What do you do when you suffer loss? When things seem they will never change? When you think the pain will never end? I know I have asked myself. "Is it worth it?" "Is God going to come through for me?" "Can I trust Him?"

Recently, the Lord had me reread a book that I have read many times. It talks about a woman that takes her journey with the Shepherd to the High Places. While reading I felt as if I were the character in this story. One of the things that stuck out to me was her FAITH and SURRENDER to the Shepherd.

Her heart longed to be LOVED. I know this longing very well. When I began my journey to healing...the thing I desired the most was to be loved and accepted. Slowly the Lord showed me that walls stood between Him and I, and the love I so desired.

It is a painful process...removing walls of self protection. Being vulnerable is a scary thing to me. To remove the mask, and let all see. My heart cries for fellowship and acceptance, but I can't have it unless the walls are down.

When I started to remove the walls things started to change! You see I have been told many times that I would be loved and accepted. I would have the fellowship my heart desires. I could not see it, but I had to have faith that God would do that for me. Faith is the time machine!

Yesterday, visiting with my family for Thanksgiving a miracle took place! With the walls of self protection down...I felt I actually belonged to my family. I fit! I did not need to hide or perform! For those who did not know this I'm adopted. So I always felt that I was a misfit. That I had to perform to be accepted and loved. Not yesterday!

I was just glowing and overjoyed to know in my heart that God had fulfilled His promise to me...that I would be loved and accepted! I would have fellowship! I do! I have it just like He said!

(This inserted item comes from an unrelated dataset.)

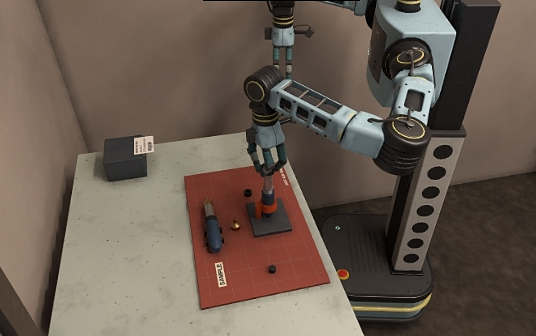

Dear Reader, hold on to the promise that Jesus has made to you! He is not a man that He should lie. Have faith! It is coming! Remember, you are Worth It!

2 comments:

I am His Beloved said...

I am watching your life transform from the beautiful truth of Jesus and His love...it is a beautiful thing when the butterfly accepts who she truly is and stretches her wings and flys...this is what I see happening in your life.
Beautiful

Worth Fighting For said...

Julie,
Thank you for your sweet comment! I'm so thankful to Lord for all has done and what He is continuing to do!